Flotsam and jetsam in Earth orbit, most of it the residue from old satellite explosions, is so profuse that former astronaut John Glenn, on observing the sun glinting off the pieces, once likened it to flying through a cloud of lightning bugs. But given NASA's heightened safety awareness since the 2003 loss of Space Shuttle Columbia, one piece of debris — caught on video and measuring just 2 inches by 5 inches — was enough to cause another high-profile hitch in a series of operational setbacks for Space Shuttle Atlantis.

NASA on Wednesday cleared Atlantis to land in Florida at 6:21 a.m. Thursday — one day late — after astronauts performed two extra inspections of the shuttle's critical heat shield using a camera mounted atop the craft's 100-foot robotic arm and boom. No damage was found.

The piece of junk trailing the shuttle, and several others seen floating by the shuttle's windows, might never be definitively identified. Astronauts described the objects variously as a plastic baggie, some copper wire, two ring-shaped items and a piece of foil or shimmering cloth. NASA is guessing the largest bit was a piece of pliable plastic used as a tile shim, which could have dropped off the shuttle during a test firing of the shuttle's maneuvering jets.

NASA officials say similar space junk has probably followed previous shuttles home, unnoticed and unscrutinized. But on a mission whose departure was beset by a fuel cell malfunction, a lightning strike on the launch pad and an approaching hurricane, the delay caused by the debris threatened to mar what has otherwise been a successful mission. After a four-year delay following the destruction of Space Shuttle Columbia, astronauts have finally resumed the construction of the International Space Station, installing 35,000 pounds of solar arrays and trusses. Fourteen more missions are needed to finish the job by 2010, when the shuttle will be retired.

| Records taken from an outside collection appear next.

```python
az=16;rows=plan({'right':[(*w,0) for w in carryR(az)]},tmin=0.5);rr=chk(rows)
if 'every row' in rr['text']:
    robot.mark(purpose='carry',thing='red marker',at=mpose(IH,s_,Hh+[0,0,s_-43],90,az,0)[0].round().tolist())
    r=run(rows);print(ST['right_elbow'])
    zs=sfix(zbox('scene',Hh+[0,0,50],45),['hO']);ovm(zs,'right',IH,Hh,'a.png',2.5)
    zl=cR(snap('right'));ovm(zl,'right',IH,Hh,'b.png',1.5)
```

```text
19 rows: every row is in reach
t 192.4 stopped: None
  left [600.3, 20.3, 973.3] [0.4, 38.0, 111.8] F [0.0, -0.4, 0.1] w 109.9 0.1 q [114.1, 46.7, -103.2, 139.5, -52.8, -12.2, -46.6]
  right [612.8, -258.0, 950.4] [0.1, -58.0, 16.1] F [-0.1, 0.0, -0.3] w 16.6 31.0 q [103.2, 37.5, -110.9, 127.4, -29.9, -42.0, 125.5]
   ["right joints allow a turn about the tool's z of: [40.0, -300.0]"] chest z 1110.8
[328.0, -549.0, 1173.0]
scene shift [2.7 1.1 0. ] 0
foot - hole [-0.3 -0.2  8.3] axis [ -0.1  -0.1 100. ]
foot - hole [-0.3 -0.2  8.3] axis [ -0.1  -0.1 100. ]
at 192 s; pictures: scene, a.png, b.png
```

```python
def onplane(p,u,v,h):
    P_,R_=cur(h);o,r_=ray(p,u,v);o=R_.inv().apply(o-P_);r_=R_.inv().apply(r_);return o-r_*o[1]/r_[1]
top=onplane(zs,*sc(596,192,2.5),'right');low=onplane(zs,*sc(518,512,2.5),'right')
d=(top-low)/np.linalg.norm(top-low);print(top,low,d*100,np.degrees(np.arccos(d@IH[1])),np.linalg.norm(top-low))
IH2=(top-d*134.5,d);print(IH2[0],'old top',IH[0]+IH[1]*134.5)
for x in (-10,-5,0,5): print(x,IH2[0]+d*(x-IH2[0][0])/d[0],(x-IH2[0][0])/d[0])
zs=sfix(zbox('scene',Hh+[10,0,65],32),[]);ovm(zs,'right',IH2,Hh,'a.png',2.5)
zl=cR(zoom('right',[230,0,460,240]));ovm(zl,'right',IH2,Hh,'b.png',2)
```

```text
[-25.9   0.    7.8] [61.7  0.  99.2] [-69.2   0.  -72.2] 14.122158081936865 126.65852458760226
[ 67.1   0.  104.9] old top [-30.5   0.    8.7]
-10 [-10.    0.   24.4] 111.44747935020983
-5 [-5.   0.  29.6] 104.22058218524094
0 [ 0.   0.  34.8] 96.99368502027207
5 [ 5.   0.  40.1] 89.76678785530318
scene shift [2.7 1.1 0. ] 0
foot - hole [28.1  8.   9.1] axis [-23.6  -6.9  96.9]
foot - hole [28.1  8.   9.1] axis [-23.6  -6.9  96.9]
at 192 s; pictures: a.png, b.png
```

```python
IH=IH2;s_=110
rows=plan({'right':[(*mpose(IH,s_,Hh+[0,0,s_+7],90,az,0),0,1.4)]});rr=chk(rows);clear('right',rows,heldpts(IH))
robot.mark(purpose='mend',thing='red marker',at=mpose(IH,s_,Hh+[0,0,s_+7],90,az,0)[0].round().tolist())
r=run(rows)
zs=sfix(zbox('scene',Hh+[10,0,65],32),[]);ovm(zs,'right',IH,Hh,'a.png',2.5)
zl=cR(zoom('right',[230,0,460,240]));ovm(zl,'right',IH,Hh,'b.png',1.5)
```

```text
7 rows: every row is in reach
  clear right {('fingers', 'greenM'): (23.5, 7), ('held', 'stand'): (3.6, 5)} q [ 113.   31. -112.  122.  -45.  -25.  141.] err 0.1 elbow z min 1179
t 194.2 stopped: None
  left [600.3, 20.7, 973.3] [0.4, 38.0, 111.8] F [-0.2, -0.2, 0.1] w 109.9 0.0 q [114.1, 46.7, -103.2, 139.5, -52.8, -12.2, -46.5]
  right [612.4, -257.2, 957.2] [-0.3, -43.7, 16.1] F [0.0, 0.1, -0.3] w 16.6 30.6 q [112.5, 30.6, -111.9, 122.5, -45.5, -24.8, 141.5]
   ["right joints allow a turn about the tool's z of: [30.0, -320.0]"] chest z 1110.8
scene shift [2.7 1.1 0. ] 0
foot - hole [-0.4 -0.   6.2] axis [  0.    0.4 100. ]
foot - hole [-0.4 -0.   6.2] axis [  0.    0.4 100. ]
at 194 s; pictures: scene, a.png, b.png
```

"With each of these missions that are coming up, you're going to see more of the same awe-inspiring activities. And surrounding those awe-inspiring activities are going to be a lot of tedium and detail," says Elliot Pulham, CEO of the Space Foundation. "There's a lot of tedium and detail in this and I think we're just seeing a lot more of it than we have in the past." With tens of millions of bits of space junk orbiting Earth — including 11,000 larger than 10 centimeters in size — more such encounters with the shuttle are hardly out of the question. Occasionally in the past, the shuttle has had to dodge a significant piece heading its way. Although most of the junk eventually burns up in the atmosphere, an average of one piece of space debris a day actually makes it back for a landing on Earth.